Start a school garden
School is not only for learning during classes! The school grounds are:
- A source for improving children’s diet and health.
- A source of healthy influences (like clean drinking water, physical activity).
- An area for learning (about nature, agriculture, nutrition).
- A place for pleasure and recreation.
- A continuing lesson in respecting the environment and taking pride in one’s school.
Setting up a school garden will help you gain skills you can use, and get some delicious and nutritious food!
Where should you start?
- Discuss your project with your teacher and find a ‘garden leader’ (the school principal or an experienced teacher) who will help you set up the garden and organize your work.
- Find out how education authorities, health services, agricultural services and the local council can support the school garden, including funding possibilities.
- Involve volunteers to help you, for instance among parents, community members, students and ex-students of the school.
- Find tools and equipment, seeds and seedlings. The costs need not be high. If you start small, everything can be acquired over a few years. Often, equipment can be borrowed, and you can save your own seeds.
- Decide what you want to grow: local plants, adapted to the local climate, are cheaper as well as safer.

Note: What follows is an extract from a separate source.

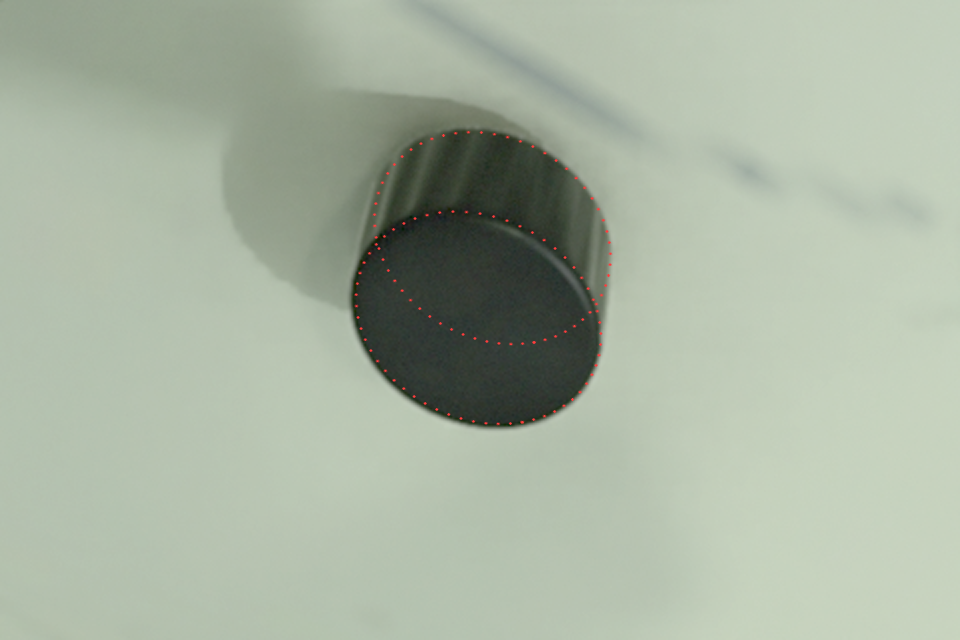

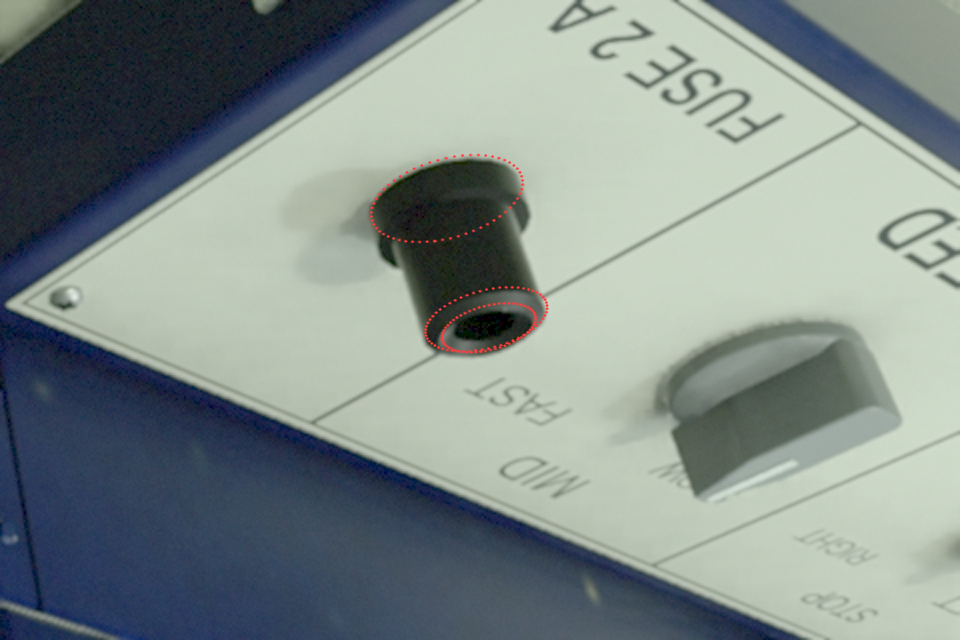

Even with a small garden, you will have more success if you have a variety of crops, not just one or two.
- Organic approaches are better for the environment and cut the cost of fertilizers and insecticides. Persuade the school to adopt some good resolutions.
In our garden:
- We will protect the soil and conserve water.
- We will use plenty of compost and mulch.
- We will rotate crops.
- We will not use artificial fertilizer.
- We will bring organic rubbish to school for compost.
- We will do a bug patrol every morning.